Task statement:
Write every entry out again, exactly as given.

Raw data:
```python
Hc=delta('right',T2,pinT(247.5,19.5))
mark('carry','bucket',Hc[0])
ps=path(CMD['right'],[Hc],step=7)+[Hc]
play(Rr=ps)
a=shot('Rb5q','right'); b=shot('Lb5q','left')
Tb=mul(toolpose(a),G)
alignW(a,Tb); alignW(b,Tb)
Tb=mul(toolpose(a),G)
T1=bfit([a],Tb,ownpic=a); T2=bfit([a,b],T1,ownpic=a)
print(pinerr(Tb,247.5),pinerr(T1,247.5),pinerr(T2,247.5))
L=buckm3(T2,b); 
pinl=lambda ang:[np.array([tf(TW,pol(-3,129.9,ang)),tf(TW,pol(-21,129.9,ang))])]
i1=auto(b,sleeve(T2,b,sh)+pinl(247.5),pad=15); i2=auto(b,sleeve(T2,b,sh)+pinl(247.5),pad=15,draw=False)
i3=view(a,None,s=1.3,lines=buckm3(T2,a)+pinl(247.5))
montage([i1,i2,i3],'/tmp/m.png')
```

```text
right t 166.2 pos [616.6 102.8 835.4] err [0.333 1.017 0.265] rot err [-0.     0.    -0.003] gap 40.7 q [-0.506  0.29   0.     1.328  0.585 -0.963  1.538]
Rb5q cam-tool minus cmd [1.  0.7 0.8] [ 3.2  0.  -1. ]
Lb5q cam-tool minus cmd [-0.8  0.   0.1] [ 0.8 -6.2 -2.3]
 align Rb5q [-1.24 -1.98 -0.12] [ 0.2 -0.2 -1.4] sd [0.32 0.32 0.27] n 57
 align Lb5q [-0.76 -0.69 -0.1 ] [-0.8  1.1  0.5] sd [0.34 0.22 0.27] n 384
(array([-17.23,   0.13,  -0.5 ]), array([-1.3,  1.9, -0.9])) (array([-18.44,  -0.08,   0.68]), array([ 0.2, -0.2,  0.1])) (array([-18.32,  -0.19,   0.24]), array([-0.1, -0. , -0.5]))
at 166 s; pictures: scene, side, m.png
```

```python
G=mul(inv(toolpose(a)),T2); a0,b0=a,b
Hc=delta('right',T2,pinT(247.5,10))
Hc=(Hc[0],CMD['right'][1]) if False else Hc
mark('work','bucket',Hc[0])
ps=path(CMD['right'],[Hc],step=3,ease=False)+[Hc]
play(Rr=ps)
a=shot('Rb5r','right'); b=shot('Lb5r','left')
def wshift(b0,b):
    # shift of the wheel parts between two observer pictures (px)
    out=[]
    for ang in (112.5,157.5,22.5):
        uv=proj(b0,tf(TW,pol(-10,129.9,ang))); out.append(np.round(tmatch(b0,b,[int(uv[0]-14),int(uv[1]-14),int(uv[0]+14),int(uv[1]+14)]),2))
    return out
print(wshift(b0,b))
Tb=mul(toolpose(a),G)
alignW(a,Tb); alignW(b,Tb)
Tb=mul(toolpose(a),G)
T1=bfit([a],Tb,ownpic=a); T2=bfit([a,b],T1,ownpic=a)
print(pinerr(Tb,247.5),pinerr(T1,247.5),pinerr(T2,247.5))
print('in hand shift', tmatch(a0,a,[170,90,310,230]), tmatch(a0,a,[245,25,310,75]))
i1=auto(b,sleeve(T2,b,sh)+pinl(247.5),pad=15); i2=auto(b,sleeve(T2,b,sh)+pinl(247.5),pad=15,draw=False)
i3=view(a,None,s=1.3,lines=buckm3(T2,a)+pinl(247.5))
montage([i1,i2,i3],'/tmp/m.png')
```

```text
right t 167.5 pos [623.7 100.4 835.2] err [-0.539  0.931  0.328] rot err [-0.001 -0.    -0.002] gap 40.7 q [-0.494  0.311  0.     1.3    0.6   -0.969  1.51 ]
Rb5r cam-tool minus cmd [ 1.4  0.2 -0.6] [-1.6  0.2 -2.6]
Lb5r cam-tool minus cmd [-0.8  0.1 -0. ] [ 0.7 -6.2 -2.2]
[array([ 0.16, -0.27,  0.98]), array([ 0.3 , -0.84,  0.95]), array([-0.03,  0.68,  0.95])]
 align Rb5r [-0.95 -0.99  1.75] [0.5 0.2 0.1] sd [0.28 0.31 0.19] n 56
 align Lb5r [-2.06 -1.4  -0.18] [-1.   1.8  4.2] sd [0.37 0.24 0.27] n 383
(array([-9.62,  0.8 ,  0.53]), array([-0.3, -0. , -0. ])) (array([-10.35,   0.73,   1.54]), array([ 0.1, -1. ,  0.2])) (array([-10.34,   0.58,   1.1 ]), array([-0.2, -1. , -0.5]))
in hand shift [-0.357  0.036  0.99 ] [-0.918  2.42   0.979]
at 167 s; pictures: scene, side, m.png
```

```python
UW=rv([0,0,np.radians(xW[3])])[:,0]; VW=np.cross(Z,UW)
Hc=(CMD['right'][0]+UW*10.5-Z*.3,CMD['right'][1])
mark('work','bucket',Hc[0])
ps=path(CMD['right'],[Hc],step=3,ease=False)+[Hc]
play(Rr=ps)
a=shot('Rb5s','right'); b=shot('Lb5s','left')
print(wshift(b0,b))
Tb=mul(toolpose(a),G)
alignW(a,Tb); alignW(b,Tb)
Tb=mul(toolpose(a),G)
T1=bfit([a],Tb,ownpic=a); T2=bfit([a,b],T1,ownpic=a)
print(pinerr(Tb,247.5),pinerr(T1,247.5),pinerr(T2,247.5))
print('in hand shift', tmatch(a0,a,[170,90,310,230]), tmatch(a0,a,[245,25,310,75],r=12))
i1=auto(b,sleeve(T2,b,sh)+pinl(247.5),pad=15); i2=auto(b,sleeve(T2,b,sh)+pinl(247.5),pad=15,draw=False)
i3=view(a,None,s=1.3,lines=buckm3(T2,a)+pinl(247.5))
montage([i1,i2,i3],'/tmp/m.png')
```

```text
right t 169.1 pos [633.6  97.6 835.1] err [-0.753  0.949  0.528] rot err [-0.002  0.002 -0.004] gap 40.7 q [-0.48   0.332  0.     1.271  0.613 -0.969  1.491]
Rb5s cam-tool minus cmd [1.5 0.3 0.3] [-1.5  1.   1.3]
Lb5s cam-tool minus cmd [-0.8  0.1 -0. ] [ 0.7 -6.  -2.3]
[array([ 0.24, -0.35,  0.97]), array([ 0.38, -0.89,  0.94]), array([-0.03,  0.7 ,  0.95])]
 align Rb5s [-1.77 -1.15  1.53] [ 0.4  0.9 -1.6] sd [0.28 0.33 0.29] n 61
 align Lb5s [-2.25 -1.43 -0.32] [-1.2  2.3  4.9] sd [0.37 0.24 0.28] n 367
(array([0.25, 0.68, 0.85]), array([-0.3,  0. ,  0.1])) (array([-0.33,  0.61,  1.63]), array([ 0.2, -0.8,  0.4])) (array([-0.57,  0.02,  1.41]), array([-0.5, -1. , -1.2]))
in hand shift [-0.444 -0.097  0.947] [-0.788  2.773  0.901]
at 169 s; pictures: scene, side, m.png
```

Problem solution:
```python
Hc=delta('right',T2,pinT(247.5,19.5))
mark('carry','bucket',Hc[0])
ps=path(CMD['right'],[Hc],step=7)+[Hc]
play(Rr=ps)
a=shot('Rb5q','right'); b=shot('Lb5q','left')
Tb=mul(toolpose(a),G)
alignW(a,Tb); alignW(b,Tb)
Tb=mul(toolpose(a),G)
T1=bfit([a],Tb,ownpic=a); T2=bfit([a,b],T1,ownpic=a)
print(pinerr(Tb,247.5),pinerr(T1,247.5),pinerr(T2,247.5))
L=buckm3(T2,b); 
pinl=lambda ang:[np.array([tf(TW,pol(-3,129.9,ang)),tf(TW,pol(-21,129.9,ang))])]
i1=auto(b,sleeve(T2,b,sh)+pinl(247.5),pad=15); i2=auto(b,sleeve(T2,b,sh)+pinl(247.5),pad=15,draw=False)
i3=view(a,None,s=1.3,lines=buckm3(T2,a)+pinl(247.5))
montage([i1,i2,i3],'/tmp/m.png')
```

```text
right t 166.2 pos [616.6 102.8 835.4] err [0.333 1.017 0.265] rot err [-0.     0.    -0.003] gap 40.7 q [-0.506  0.29   0.     1.328  0.585 -0.963  1.538]
Rb5q cam-tool minus cmd [1.  0.7 0.8] [ 3.2  0.  -1. ]
Lb5q cam-tool minus cmd [-0.8  0.   0.1] [ 0.8 -6.2 -2.3]
 align Rb5q [-1.24 -1.98 -0.12] [ 0.2 -0.2 -1.4] sd [0.32 0.32 0.27] n 57
 align Lb5q [-0.76 -0.69 -0.1 ] [-0.8  1.1  0.5] sd [0.34 0.22 0.27] n 384
(array([-17.23,   0.13,  -0.5 ]), array([-1.3,  1.9, -0.9])) (array([-18.44,  -0.08,   0.68]), array([ 0.2, -0.2,  0.1])) (array([-18.32,  -0.19,   0.24]), array([-0.1, -0. , -0.5]))
at 166 s; pictures: scene, side, m.png
```

```python
G=mul(inv(toolpose(a)),T2); a0,b0=a,b
Hc=delta('right',T2,pinT(247.5,10))
Hc=(Hc[0],CMD['right'][1]) if False else Hc
mark('work','bucket',Hc[0])
ps=path(CMD['right'],[Hc],step=3,ease=False)+[Hc]
play(Rr=ps)
a=shot('Rb5r','right'); b=shot('Lb5r','left')
def wshift(b0,b):
    # shift of the wheel parts between two observer pictures (px)
    out=[]
    for ang in (112.5,157.5,22.5):
        uv=proj(b0,tf(TW,pol(-10,129.9,ang))); out.append(np.round(tmatch(b0,b,[int(uv[0]-14),int(uv[1]-14),int(uv[0]+14),int(uv[1]+14)]),2))
    return out
print(wshift(b0,b))
Tb=mul(toolpose(a),G)
alignW(a,Tb); alignW(b,Tb)
Tb=mul(toolpose(a),G)
T1=bfit([a],Tb,ownpic=a); T2=bfit([a,b],T1,ownpic=a)
print(pinerr(Tb,247.5),pinerr(T1,247.5),pinerr(T2,247.5))
print('in hand shift', tmatch(a0,a,[170,90,310,230]), tmatch(a0,a,[245,25,310,75]))
i1=auto(b,sleeve(T2,b,sh)+pinl(247.5),pad=15); i2=auto(b,sleeve(T2,b,sh)+pinl(247.5),pad=15,draw=False)
i3=view(a,None,s=1.3,lines=buckm3(T2,a)+pinl(247.5))
montage([i1,i2,i3],'/tmp/m.png')
```

```text
right t 167.5 pos [623.7 100.4 835.2] err [-0.539  0.931  0.328] rot err [-0.001 -0.    -0.002] gap 40.7 q [-0.494  0.311  0.     1.3    0.6   -0.969  1.51 ]
Rb5r cam-tool minus cmd [ 1.4  0.2 -0.6] [-1.6  0.2 -2.6]
Lb5r cam-tool minus cmd [-0.8  0.1 -0. ] [ 0.7 -6.2 -2.2]
[array([ 0.16, -0.27,  0.98]), array([ 0.3 , -0.84,  0.95]), array([-0.03,  0.68,  0.95])]
 align Rb5r [-0.95 -0.99  1.75] [0.5 0.2 0.1] sd [0.28 0.31 0.19] n 56
 align Lb5r [-2.06 -1.4  -0.18] [-1.   1.8  4.2] sd [0.37 0.24 0.27] n 383
(array([-9.62,  0.8 ,  0.53]), array([-0.3, -0. , -0. ])) (array([-10.35,   0.73,   1.54]), array([ 0.1, -1. ,  0.2])) (array([-10.34,   0.58,   1.1 ]), array([-0.2, -1. , -0.5]))
in hand shift [-0.357  0.036  0.99 ] [-0.918  2.42   0.979]
at 167 s; pictures: scene, side, m.png
```

```python
UW=rv([0,0,np.radians(xW[3])])[:,0]; VW=np.cross(Z,UW)
Hc=(CMD['right'][0]+UW*10.5-Z*.3,CMD['right'][1])
mark('work','bucket',Hc[0])
ps=path(CMD['right'],[Hc],step=3,ease=False)+[Hc]
play(Rr=ps)
a=shot('Rb5s','right'); b=shot('Lb5s','left')
print(wshift(b0,b))
Tb=mul(toolpose(a),G)
alignW(a,Tb); alignW(b,Tb)
Tb=mul(toolpose(a),G)
T1=bfit([a],Tb,ownpic=a); T2=bfit([a,b],T1,ownpic=a)
print(pinerr(Tb,247.5),pinerr(T1,247.5),pinerr(T2,247.5))
print('in hand shift', tmatch(a0,a,[170,90,310,230]), tmatch(a0,a,[245,25,310,75],r=12))
i1=auto(b,sleeve(T2,b,sh)+pinl(247.5),pad=15); i2=auto(b,sleeve(T2,b,sh)+pinl(247.5),pad=15,draw=False)
i3=view(a,None,s=1.3,lines=buckm3(T2,a)+pinl(247.5))
montage([i1,i2,i3],'/tmp/m.png')
```

```text
right t 169.1 pos [633.6  97.6 835.1] err [-0.753  0.949  0.528] rot err [-0.002  0.002 -0.004] gap 40.7 q [-0.48   0.332  0.     1.271  0.613 -0.969  1.491]
Rb5s cam-tool minus cmd [1.5 0.3 0.3] [-1.5  1.   1.3]
Lb5s cam-tool minus cmd [-0.8  0.1 -0. ] [ 0.7 -6.  -2.3]
[array([ 0.24, -0.35,  0.97]), array([ 0.38, -0.89,  0.94]), array([-0.03,  0.7 ,  0.95])]
 align Rb5s [-1.77 -1.15  1.53] [ 0.4  0.9 -1.6] sd [0.28 0.33 0.29] n 61
 align Lb5s [-2.25 -1.43 -0.32] [-1.2  2.3  4.9] sd [0.37 0.24 0.28] n 367
(array([0.25, 0.68, 0.85]), array([-0.3,  0. ,  0.1])) (array([-0.33,  0.61,  1.63]), array([ 0.2, -0.8,  0.4])) (array([-0.57,  0.02,  1.41]), array([-0.5, -1. , -1.2]))
in hand shift [-0.444 -0.097  0.947] [-0.788  2.773  0.901]
at 169 s; pictures: scene, side, m.png
```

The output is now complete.